Recipe Soure : Wild Yeast
Need To Have
- All Purpose flour/ Maida - 1/4 cup + 3 tablespoons
- Active Dry Yeast - 1/2 teaspoon and a pinch
- Sugar - 1/8 teaspoon
- Yogurt/ Curd - 2 tablespoons
- Warm Water - 1 tablespoon
- All Purpose Flour/ Maida - 1.75 cups + 2 teaspoon
- Sugar - 1/4 cup + 3 tablespoons + 1 teaspoon
- Salt - 1/4 teaspoon
- Unsalted Butter - 1.5 tablespoon
- Yogurt/ Curd - 1/2 cup + 2 tablespoons
- Active Dry Yeast - 1.5 teaspoons
- Warm Water - 3 tablespoons
- All Of The Sponge
- All Purpose Flour/ Maida - 1/4 cup + 3 tablespoons
- Sugar - 1/4 cup + 1/2 teaspoon
- Unsalted Butter - 3 tablespoons
- Cocoa Powder - 1 tablespoon
- Dried Sweetened Cranberries - 2 tablespoons
Add the warm water to the sugar and yeast and leave it to foam up. Take the flour, curd, foamed up yeast and make a dough, leave it covered for about 2 hours, till the dough doubles up in volume, this is the sponge.
Take all the ingredients given under ' Final dough ' along with the 'sponge' and mix every thing together and knead to get a sticky dough. Leave it covered for 30 minutes, then put it in the fridge for 8 to 16 hours ( I had left the dough at 11 in the night and took it out at about 9, the next morning ).

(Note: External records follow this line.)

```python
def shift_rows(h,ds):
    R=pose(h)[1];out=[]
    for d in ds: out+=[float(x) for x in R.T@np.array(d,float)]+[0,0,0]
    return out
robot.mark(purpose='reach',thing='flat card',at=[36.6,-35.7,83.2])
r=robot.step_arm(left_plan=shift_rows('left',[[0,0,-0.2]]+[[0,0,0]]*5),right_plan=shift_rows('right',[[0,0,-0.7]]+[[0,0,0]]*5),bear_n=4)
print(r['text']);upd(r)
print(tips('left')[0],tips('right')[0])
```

To prepare the topping, mix the butter ( room temperature ), 1/4 cup sugar and flour together to make a smooth paste.
Divide the paste into half, to the first half, add the cocoa powder, mix well divide into 4 parts and keep.
Grind the cranberries with the 1/2 teaspoon sugar, add this to the second half of the topping, mix well, divide into 4 parts and keep.
Now take the final dough, divide into 8 parts, take one, make a smooth ball, take one of the topping ball, press it into a disc and press it over the dough ball.
Place it in the baking pan ( lined with parchment paper ) and press it slightly, then using a knife, mark the lines. Do the same with all the dough balls. Leave the baking pan, uncovered for about 3 hours, the dough would have increased in volume, then bake it at 190 C for 20 to 25 mins, till the bottom of the rolls are slightly browned or golden and the topping is set. Cool and serve.
If you can't find any of the berries, you can use even raisins, it should taste good.
Oven timings vary, so keep an eye on it after 20 minutes.
In the original recipe, all the ingredients were given in grams, I don't have a kitchen scale, so I have converted everything into cups, tablespoons and teaspoons.
I had initially planned to add about 1 teaspoon of baking powder to the final dough, but I forgot, but still the rolls turned out soft. If you want, you can add it.
The topping would crack up, as the dough doubles up and expands, that's characteristic of conchas.
Sending it to the ' Come, Join Us For Breakfast ' event at Cooking 4 All Seasons.